Previous studies of micropropagation of little bluestem have incubated cultures in the dark to produce callus (Chen and Boe, 1988; Li et al., 2009; Songstad et al., 1986). Cultures in the Songstad et al. (1986) study were also incubated in the dark to produce shoots. However, our study shows that incubation in the dark is not necessary to produce either callus or shoots.

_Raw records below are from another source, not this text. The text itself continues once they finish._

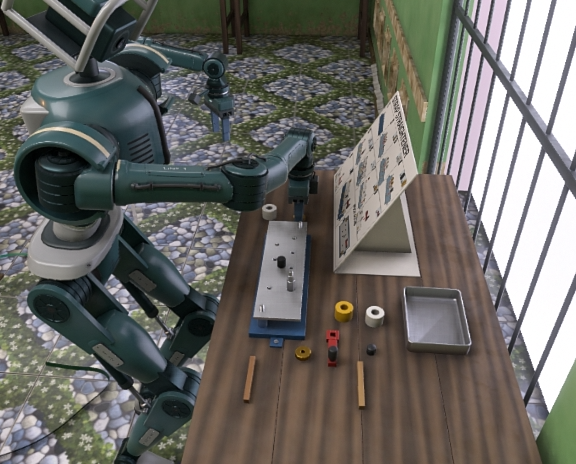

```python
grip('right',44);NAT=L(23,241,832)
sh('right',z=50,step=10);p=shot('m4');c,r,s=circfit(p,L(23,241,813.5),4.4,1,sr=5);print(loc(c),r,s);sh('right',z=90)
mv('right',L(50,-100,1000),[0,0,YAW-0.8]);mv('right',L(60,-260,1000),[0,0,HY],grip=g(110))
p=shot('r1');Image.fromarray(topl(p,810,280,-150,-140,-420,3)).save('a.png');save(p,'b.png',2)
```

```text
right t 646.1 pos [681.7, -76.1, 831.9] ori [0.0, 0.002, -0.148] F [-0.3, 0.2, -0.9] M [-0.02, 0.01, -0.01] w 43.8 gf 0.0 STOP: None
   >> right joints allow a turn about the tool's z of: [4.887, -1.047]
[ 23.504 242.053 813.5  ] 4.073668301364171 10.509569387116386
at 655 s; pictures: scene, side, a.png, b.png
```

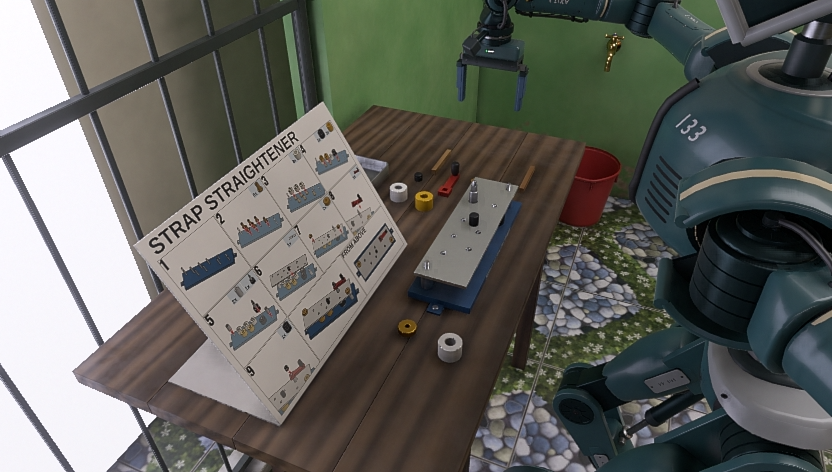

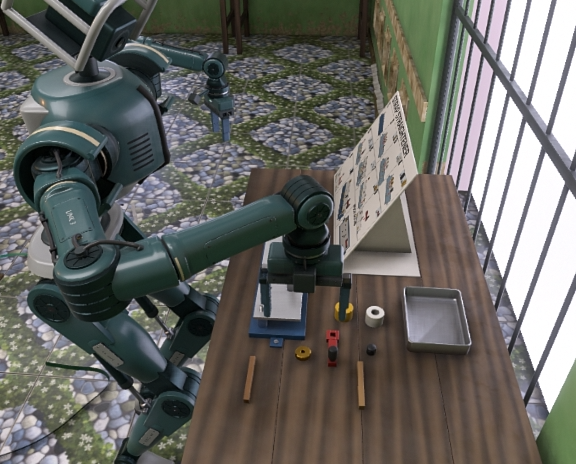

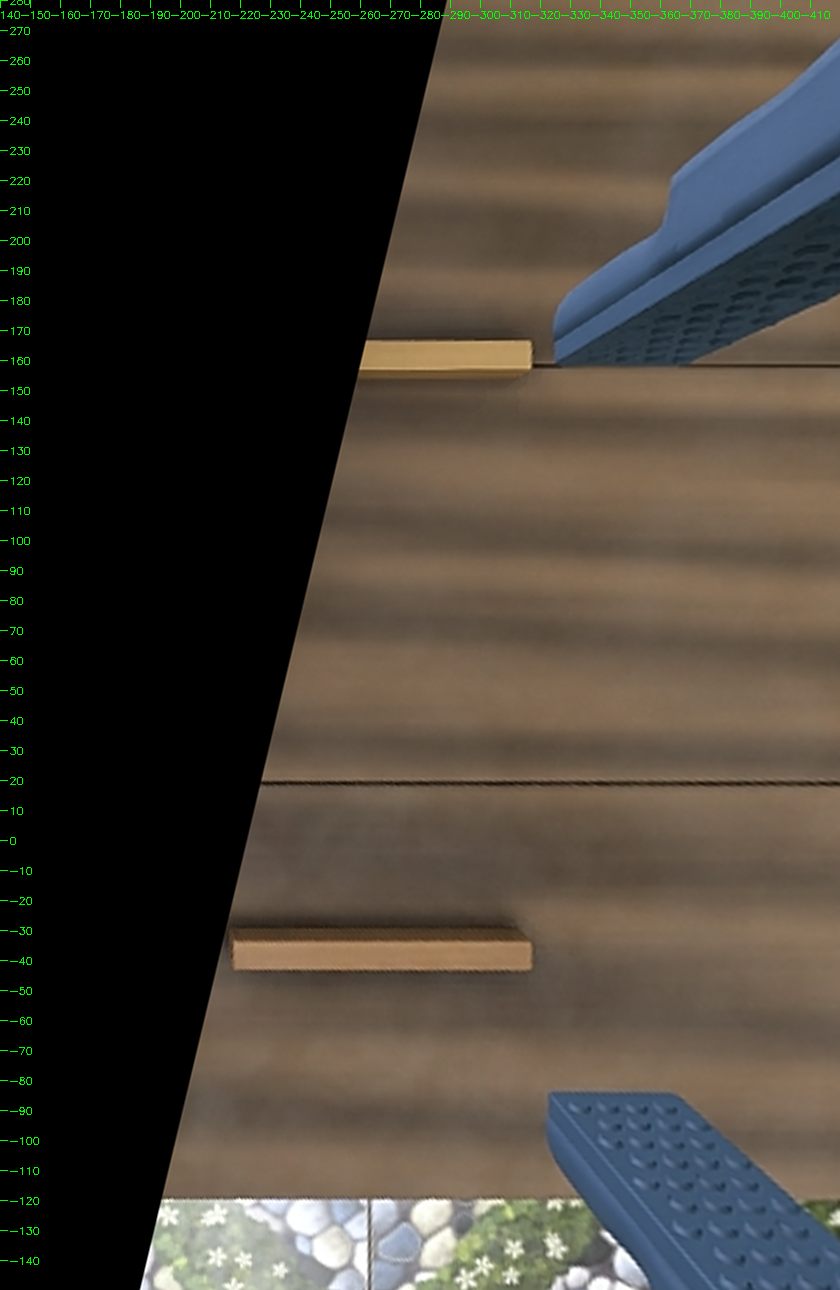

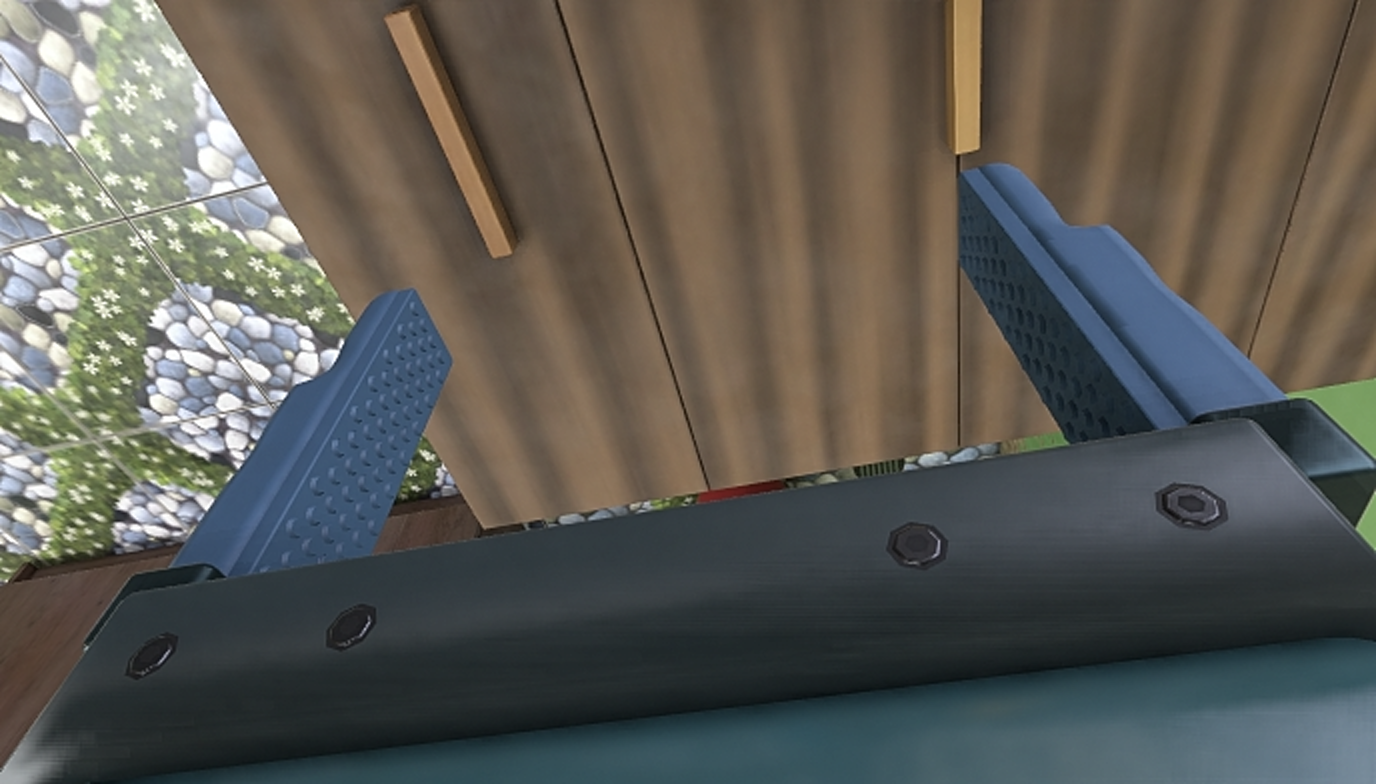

Initiation media made a clear difference in scores of cultures rated 30 d after the initial culture date. Cultures on initiation media with kinetin at 1.0 mg·L−1 and either 0.5 or 1.0 mg·L−1 2,4-D had higher scores and initiated callus at twice the rate than cultures on kinetin at 2.0 mg·L−1 and either level of 2,4-D (P = 0.0002) (Table 3). The results we obtained using 2,4-D are contrary to the study of micropropagation of little bluestem by Songstad et al. (1986), who found that callus production was highest on medium with the highest concentration, 5 mg·L−1, of 2,4-D. However, explants later transferred to medium with 0.1 mg·L−1 of 2,4-D produced fewer shoots than medium without 2,4-D (Songstad et al., 1986). Our results are also different from those of the study by Li et al. (2009) of micropropagation of mature caryopses of little bluestem. In that study, higher amounts of 2,4-D in the initiation media produced larger amounts of callus, especially when combined with kinetin (Li et al., 2009). The amount of 2,4-D also may have an effect on the rate at which callus is produced. In the study by Songstad et al. (1986), explants cultured on higher amounts of 2,4-D took 8 weeks to produce enough callus to subculture (Songstad et al., 1986), whereas in our study we were able to produce callus after 4 weeks using lower amounts of 2,4-D combined with another growth regulator. As well, higher amounts of 2,4-D in the initiation medium could possibly lead to a higher possibility of somaclonal variation.

Table 3.

Scores of little bluestem cultures on initiation media rated 30 d after initial culture date, number of plants rooted per explant, and days to rooting.

Table 3.

Our results using different concentrations of kinetin in initiation media are different from those of the study of micropropagation of little bluestem by Li et al. (2009) that showed no real difference in the amount of callus produced on initiation media with different amounts of kinetin. This is also contrary to results from the Songstad et al. (1986) study, which found that cultures transferred to media containing 2,4-D and higher amounts of kinetin produced more shoots. Our study shows that increased amounts of kinetin in initiation media are not necessary to produce callus and shoots.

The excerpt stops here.